Our research shows that there will still be space for traditional purchasing and financing models in the future. Yet, consumers have spoken, and automotive companies need to adopt technology-driven mobility models to ensure their long-term survival. With the right approach, OEMs and captives can now position themselves to enter new mobility and scale operations successfully. 

Approaches to entering new mobility - buy, build or partner 

OEMs and captive finance companies have multiple paths to establishing themselves in the new mobility space. An enticing way for established companies to enter mobility is simply to invest in or acquire mobility start-ups - such investments are often made through dedicated in-house venture funds. An alternative route is to develop new mobility business models in-house, hiring required digital and engineering capabilities. Partnering with outside technology companies to create and scale mobility solutions is another option. 

Most OEMs and captives are entering new mobility via all of the options mentioned above. The most efficient and fastest route to setting up a scalable and profitable mobility business is to partner with a strong technology company, that also understands the complete automotive value chain. This is validated by recent developments, as OEMs have scaled back or shut down various in-house activities. While, merely investing in mobility start-ups will not give them the control to fully leverage their capabilities or their assets. 

Partnering with technology companies will enable OEMs to develop successful mobility operations, for example, by using white-label solutions. Ultimately, the right solution from the right technology partner will substantially lower costs, increase speed to market, and reduce risks while allowing OEMs to focus on leveraging their core competencies, brand, and assets.

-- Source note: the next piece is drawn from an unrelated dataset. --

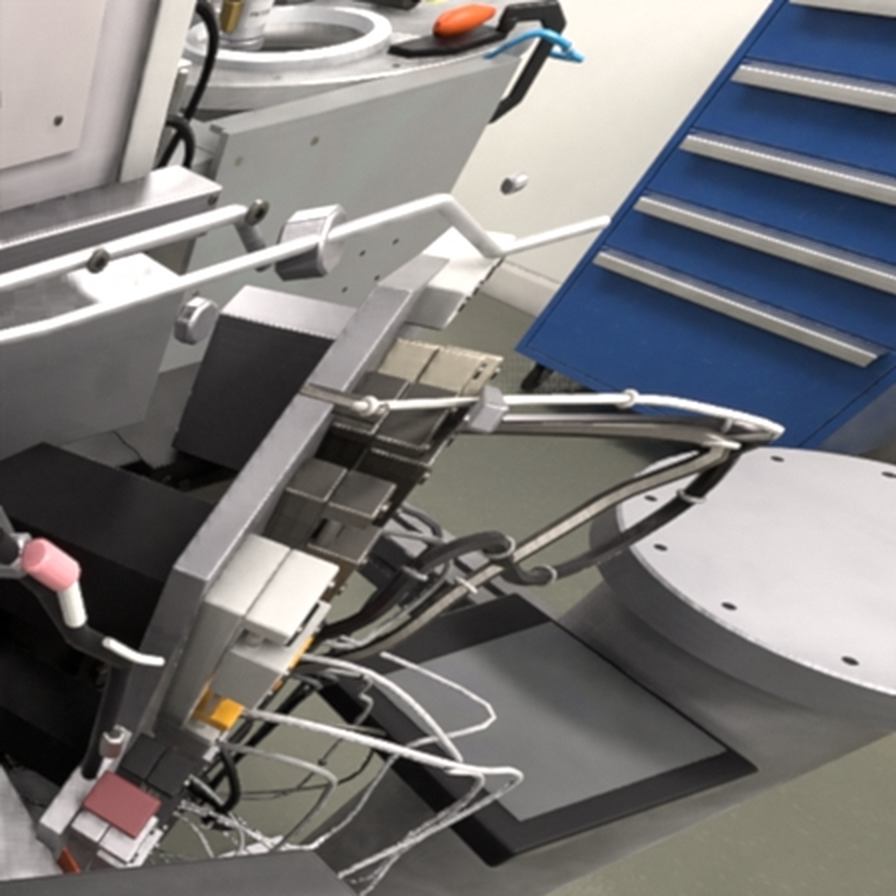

Entering mobility for long-term profitability:

Digital customer experience 

The foundation for a successful mobility business is a transparent, seamless, end-to-end digital customer experience. Technology must be agile, allowing for continuous updates and changes. For example, A/B testing can be used to improve the customer journey, thus fueling growth. Continuous assessments and improvements through A/B testing will also significantly reduce customer acquisition costs. Companies that are agile enough to respond to customer needs based on real data will be able to create a sustainable competitive advantage. 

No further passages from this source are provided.